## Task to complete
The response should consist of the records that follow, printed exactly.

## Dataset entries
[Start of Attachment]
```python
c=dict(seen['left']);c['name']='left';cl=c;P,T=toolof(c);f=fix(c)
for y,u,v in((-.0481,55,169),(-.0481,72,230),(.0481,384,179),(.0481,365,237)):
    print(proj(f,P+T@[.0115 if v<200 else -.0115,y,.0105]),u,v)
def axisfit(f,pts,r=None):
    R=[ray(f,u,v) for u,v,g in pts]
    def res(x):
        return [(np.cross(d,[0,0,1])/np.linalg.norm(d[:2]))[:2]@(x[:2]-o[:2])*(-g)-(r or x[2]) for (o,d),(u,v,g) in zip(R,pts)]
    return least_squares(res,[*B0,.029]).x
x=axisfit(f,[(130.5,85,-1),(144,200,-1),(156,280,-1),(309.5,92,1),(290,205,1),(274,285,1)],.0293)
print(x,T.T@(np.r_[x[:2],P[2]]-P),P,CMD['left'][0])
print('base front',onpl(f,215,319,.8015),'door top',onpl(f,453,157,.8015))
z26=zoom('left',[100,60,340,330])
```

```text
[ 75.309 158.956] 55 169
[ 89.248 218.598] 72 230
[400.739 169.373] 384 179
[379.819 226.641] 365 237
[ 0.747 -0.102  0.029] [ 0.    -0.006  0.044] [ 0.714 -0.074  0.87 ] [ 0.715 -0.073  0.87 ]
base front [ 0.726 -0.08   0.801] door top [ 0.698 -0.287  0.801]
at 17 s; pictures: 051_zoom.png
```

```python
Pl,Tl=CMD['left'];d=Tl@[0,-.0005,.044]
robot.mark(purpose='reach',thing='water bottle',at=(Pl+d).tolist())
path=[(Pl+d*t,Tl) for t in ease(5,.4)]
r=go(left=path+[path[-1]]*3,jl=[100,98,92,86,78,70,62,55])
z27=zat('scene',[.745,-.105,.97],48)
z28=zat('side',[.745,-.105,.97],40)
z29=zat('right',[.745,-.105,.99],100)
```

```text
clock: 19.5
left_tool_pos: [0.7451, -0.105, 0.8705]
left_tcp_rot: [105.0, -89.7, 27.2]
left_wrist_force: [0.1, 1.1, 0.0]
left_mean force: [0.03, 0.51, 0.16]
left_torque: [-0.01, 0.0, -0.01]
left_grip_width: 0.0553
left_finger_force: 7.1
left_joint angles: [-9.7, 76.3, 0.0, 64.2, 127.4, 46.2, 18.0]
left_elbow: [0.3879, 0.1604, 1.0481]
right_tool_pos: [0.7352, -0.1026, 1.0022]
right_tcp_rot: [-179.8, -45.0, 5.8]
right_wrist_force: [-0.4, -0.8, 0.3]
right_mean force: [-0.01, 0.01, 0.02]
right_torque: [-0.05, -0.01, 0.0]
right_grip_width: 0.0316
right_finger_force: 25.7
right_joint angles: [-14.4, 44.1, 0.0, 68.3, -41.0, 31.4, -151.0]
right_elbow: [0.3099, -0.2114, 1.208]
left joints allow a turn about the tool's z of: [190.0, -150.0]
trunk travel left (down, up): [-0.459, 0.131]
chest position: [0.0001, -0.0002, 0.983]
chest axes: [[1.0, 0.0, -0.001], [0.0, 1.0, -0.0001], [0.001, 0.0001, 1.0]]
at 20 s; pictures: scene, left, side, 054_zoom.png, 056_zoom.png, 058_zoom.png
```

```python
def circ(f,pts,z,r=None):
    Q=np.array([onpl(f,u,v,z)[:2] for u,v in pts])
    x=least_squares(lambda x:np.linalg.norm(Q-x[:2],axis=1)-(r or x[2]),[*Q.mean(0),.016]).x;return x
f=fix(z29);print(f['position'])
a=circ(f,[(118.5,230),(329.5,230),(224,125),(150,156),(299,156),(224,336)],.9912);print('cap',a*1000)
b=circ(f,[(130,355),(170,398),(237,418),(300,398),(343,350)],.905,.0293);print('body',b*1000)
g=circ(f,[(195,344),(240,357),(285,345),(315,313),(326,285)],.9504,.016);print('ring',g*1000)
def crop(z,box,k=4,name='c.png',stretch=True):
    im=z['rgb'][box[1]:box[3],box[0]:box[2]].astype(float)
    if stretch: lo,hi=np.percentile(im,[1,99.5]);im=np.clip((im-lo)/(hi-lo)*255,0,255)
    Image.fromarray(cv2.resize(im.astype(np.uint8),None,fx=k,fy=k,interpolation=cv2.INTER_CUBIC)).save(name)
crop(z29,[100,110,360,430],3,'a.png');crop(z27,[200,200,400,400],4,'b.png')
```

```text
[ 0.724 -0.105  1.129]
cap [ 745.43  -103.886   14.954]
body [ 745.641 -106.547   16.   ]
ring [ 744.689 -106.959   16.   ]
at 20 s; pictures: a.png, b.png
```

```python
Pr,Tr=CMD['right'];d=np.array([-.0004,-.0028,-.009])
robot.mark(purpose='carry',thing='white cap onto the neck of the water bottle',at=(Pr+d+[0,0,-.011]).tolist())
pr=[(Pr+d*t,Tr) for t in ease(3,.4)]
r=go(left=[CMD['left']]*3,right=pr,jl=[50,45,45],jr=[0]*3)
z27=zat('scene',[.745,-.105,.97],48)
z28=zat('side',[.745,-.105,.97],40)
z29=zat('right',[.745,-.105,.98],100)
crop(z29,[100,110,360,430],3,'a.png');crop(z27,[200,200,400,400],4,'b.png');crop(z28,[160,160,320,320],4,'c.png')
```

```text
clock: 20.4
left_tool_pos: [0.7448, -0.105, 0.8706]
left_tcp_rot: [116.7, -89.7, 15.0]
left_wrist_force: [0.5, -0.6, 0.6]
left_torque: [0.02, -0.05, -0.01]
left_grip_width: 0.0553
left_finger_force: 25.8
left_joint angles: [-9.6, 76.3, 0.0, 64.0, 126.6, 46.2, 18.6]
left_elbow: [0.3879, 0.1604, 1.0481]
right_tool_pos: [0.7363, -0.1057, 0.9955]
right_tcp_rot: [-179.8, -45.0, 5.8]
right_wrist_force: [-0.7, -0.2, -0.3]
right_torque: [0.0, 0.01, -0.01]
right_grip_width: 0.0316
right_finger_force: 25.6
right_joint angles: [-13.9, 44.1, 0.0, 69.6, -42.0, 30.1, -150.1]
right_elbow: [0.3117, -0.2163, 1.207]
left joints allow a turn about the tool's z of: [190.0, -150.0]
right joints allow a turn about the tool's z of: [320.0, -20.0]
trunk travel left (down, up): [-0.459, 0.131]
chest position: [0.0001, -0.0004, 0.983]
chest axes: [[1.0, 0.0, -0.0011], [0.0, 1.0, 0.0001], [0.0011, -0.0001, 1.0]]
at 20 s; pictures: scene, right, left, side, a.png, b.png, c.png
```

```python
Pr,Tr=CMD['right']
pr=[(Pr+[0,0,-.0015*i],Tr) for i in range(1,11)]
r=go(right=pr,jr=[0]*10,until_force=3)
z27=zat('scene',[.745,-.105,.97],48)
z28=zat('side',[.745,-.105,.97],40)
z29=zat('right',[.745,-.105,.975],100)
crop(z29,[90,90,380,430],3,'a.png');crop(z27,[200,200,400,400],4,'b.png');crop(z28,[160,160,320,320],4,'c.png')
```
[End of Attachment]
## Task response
```python
c=dict(seen['left']);c['name']='left';cl=c;P,T=toolof(c);f=fix(c)
for y,u,v in((-.0481,55,169),(-.0481,72,230),(.0481,384,179),(.0481,365,237)):
    print(proj(f,P+T@[.0115 if v<200 else -.0115,y,.0105]),u,v)
def axisfit(f,pts,r=None):
    R=[ray(f,u,v) for u,v,g in pts]
    def res(x):
        return [(np.cross(d,[0,0,1])/np.linalg.norm(d[:2]))[:2]@(x[:2]-o[:2])*(-g)-(r or x[2]) for (o,d),(u,v,g) in zip(R,pts)]
    return least_squares(res,[*B0,.029]).x
x=axisfit(f,[(130.5,85,-1),(144,200,-1),(156,280,-1),(309.5,92,1),(290,205,1),(274,285,1)],.0293)
print(x,T.T@(np.r_[x[:2],P[2]]-P),P,CMD['left'][0])
print('base front',onpl(f,215,319,.8015),'door top',onpl(f,453,157,.8015))
z26=zoom('left',[100,60,340,330])
```

```text
[ 75.309 158.956] 55 169
[ 89.248 218.598] 72 230
[400.739 169.373] 384 179
[379.819 226.641] 365 237
[ 0.747 -0.102  0.029] [ 0.    -0.006  0.044] [ 0.714 -0.074  0.87 ] [ 0.715 -0.073  0.87 ]
base front [ 0.726 -0.08   0.801] door top [ 0.698 -0.287  0.801]
at 17 s; pictures: 051_zoom.png
```

```python
Pl,Tl=CMD['left'];d=Tl@[0,-.0005,.044]
robot.mark(purpose='reach',thing='water bottle',at=(Pl+d).tolist())
path=[(Pl+d*t,Tl) for t in ease(5,.4)]
r=go(left=path+[path[-1]]*3,jl=[100,98,92,86,78,70,62,55])
z27=zat('scene',[.745,-.105,.97],48)
z28=zat('side',[.745,-.105,.97],40)
z29=zat('right',[.745,-.105,.99],100)
```

```text
clock: 19.5
left_tool_pos: [0.7451, -0.105, 0.8705]
left_tcp_rot: [105.0, -89.7, 27.2]
left_wrist_force: [0.1, 1.1, 0.0]
left_mean force: [0.03, 0.51, 0.16]
left_torque: [-0.01, 0.0, -0.01]
left_grip_width: 0.0553
left_finger_force: 7.1
left_joint angles: [-9.7, 76.3, 0.0, 64.2, 127.4, 46.2, 18.0]
left_elbow: [0.3879, 0.1604, 1.0481]
right_tool_pos: [0.7352, -0.1026, 1.0022]
right_tcp_rot: [-179.8, -45.0, 5.8]
right_wrist_force: [-0.4, -0.8, 0.3]
right_mean force: [-0.01, 0.01, 0.02]
right_torque: [-0.05, -0.01, 0.0]
right_grip_width: 0.0316
right_finger_force: 25.7
right_joint angles: [-14.4, 44.1, 0.0, 68.3, -41.0, 31.4, -151.0]
right_elbow: [0.3099, -0.2114, 1.208]
left joints allow a turn about the tool's z of: [190.0, -150.0]
trunk travel left (down, up): [-0.459, 0.131]
chest position: [0.0001, -0.0002, 0.983]
chest axes: [[1.0, 0.0, -0.001], [0.0, 1.0, -0.0001], [0.001, 0.0001, 1.0]]
at 20 s; pictures: scene, left, side, 054_zoom.png, 056_zoom.png, 058_zoom.png
```

```python
def circ(f,pts,z,r=None):
    Q=np.array([onpl(f,u,v,z)[:2] for u,v in pts])
    x=least_squares(lambda x:np.linalg.norm(Q-x[:2],axis=1)-(r or x[2]),[*Q.mean(0),.016]).x;return x
f=fix(z29);print(f['position'])
a=circ(f,[(118.5,230),(329.5,230),(224,125),(150,156),(299,156),(224,336)],.9912);print('cap',a*1000)
b=circ(f,[(130,355),(170,398),(237,418),(300,398),(343,350)],.905,.0293);print('body',b*1000)
g=circ(f,[(195,344),(240,357),(285,345),(315,313),(326,285)],.9504,.016);print('ring',g*1000)
def crop(z,box,k=4,name='c.png',stretch=True):
    im=z['rgb'][box[1]:box[3],box[0]:box[2]].astype(float)
    if stretch: lo,hi=np.percentile(im,[1,99.5]);im=np.clip((im-lo)/(hi-lo)*255,0,255)
    Image.fromarray(cv2.resize(im.astype(np.uint8),None,fx=k,fy=k,interpolation=cv2.INTER_CUBIC)).save(name)
crop(z29,[100,110,360,430],3,'a.png');crop(z27,[200,200,400,400],4,'b.png')
```

```text
[ 0.724 -0.105  1.129]
cap [ 745.43  -103.886   14.954]
body [ 745.641 -106.547   16.   ]
ring [ 744.689 -106.959   16.   ]
at 20 s; pictures: a.png, b.png
```

```python
Pr,Tr=CMD['right'];d=np.array([-.0004,-.0028,-.009])
robot.mark(purpose='carry',thing='white cap onto the neck of the water bottle',at=(Pr+d+[0,0,-.011]).tolist())
pr=[(Pr+d*t,Tr) for t in ease(3,.4)]
r=go(left=[CMD['left']]*3,right=pr,jl=[50,45,45],jr=[0]*3)
z27=zat('scene',[.745,-.105,.97],48)
z28=zat('side',[.745,-.105,.97],40)
z29=zat('right',[.745,-.105,.98],100)
crop(z29,[100,110,360,430],3,'a.png');crop(z27,[200,200,400,400],4,'b.png');crop(z28,[160,160,320,320],4,'c.png')
```

```text
clock: 20.4
left_tool_pos: [0.7448, -0.105, 0.8706]
left_tcp_rot: [116.7, -89.7, 15.0]
left_wrist_force: [0.5, -0.6, 0.6]
left_torque: [0.02, -0.05, -0.01]
left_grip_width: 0.0553
left_finger_force: 25.8
left_joint angles: [-9.6, 76.3, 0.0, 64.0, 126.6, 46.2, 18.6]
left_elbow: [0.3879, 0.1604, 1.0481]
right_tool_pos: [0.7363, -0.1057, 0.9955]
right_tcp_rot: [-179.8, -45.0, 5.8]
right_wrist_force: [-0.7, -0.2, -0.3]
right_torque: [0.0, 0.01, -0.01]
right_grip_width: 0.0316
right_finger_force: 25.6
right_joint angles: [-13.9, 44.1, 0.0, 69.6, -42.0, 30.1, -150.1]
right_elbow: [0.3117, -0.2163, 1.207]
left joints allow a turn about the tool's z of: [190.0, -150.0]
right joints allow a turn about the tool's z of: [320.0, -20.0]
trunk travel left (down, up): [-0.459, 0.131]
chest position: [0.0001, -0.0004, 0.983]
chest axes: [[1.0, 0.0, -0.0011], [0.0, 1.0, 0.0001], [0.0011, -0.0001, 1.0]]
at 20 s; pictures: scene, right, left, side, a.png, b.png, c.png
```

```python
Pr,Tr=CMD['right']
pr=[(Pr+[0,0,-.0015*i],Tr) for i in range(1,11)]
r=go(right=pr,jr=[0]*10,until_force=3)
z27=zat('scene',[.745,-.105,.97],48)
z28=zat('side',[.745,-.105,.97],40)
z29=zat('right',[.745,-.105,.975],100)
crop(z29,[90,90,380,430],3,'a.png');crop(z27,[200,200,400,400],4,'b.png');crop(z28,[160,160,320,320],4,'c.png')
```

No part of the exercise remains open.